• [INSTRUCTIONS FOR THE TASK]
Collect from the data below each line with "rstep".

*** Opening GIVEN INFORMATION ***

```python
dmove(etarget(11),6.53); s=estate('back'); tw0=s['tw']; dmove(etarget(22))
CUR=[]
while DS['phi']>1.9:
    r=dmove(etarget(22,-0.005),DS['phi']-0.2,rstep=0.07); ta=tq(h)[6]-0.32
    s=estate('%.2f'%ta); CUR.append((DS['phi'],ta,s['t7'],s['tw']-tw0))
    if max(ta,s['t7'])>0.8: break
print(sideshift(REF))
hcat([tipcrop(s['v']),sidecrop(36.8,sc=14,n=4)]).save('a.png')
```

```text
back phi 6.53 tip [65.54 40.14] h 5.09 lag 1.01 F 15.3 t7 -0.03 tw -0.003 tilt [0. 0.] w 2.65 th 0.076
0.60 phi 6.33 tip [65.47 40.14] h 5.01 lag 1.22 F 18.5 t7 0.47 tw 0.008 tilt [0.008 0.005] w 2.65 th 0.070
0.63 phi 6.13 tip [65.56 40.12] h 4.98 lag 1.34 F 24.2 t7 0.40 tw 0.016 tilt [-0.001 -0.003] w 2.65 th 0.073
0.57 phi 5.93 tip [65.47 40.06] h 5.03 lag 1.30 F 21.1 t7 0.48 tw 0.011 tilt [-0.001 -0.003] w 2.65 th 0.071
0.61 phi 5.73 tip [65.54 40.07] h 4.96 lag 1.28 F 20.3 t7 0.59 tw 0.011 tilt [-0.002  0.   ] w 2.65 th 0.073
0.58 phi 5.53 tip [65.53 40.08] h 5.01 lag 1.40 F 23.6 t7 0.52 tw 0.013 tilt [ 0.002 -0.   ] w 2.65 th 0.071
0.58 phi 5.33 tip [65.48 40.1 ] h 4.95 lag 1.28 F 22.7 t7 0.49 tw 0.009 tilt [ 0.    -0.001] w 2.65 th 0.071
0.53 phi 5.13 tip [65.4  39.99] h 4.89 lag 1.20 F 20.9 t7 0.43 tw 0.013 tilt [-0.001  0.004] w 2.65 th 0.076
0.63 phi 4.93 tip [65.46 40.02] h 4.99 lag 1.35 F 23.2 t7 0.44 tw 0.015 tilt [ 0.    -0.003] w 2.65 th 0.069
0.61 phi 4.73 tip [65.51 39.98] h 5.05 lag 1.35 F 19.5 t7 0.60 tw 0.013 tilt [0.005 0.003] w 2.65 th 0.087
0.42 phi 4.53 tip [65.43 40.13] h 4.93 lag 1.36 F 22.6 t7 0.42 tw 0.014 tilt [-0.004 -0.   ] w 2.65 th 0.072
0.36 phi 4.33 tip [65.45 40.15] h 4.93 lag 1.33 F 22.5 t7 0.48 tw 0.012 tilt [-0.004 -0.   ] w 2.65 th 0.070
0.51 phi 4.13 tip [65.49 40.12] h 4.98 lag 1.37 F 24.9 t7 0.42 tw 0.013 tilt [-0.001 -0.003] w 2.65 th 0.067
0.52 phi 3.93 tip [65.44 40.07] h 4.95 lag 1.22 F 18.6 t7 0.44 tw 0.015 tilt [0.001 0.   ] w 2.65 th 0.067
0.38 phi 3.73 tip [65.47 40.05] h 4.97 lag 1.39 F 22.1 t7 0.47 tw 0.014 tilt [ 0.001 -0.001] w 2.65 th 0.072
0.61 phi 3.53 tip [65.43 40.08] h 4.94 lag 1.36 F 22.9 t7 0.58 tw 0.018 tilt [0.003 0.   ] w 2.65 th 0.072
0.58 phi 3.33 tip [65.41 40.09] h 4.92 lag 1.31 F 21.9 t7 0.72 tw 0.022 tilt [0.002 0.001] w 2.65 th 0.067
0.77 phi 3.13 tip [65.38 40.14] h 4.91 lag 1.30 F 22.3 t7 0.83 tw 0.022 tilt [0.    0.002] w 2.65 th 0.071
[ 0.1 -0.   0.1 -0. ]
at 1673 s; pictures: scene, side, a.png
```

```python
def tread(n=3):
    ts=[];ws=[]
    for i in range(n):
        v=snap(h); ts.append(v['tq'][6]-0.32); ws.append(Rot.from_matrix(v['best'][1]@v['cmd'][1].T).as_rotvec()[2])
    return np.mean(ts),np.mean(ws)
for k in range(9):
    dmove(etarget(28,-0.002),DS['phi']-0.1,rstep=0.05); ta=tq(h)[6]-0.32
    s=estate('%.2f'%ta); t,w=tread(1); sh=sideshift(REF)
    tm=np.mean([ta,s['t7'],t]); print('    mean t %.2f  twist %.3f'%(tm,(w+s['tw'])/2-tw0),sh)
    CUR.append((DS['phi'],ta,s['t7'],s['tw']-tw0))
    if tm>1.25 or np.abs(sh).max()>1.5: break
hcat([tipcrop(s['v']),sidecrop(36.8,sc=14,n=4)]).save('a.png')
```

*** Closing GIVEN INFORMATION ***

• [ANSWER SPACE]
    r=dmove(etarget(22,-0.005),DS['phi']-0.2,rstep=0.07); ta=tq(h)[6]-0.32
    dmove(etarget(28,-0.002),DS['phi']-0.1,rstep=0.05); ta=tq(h)[6]-0.32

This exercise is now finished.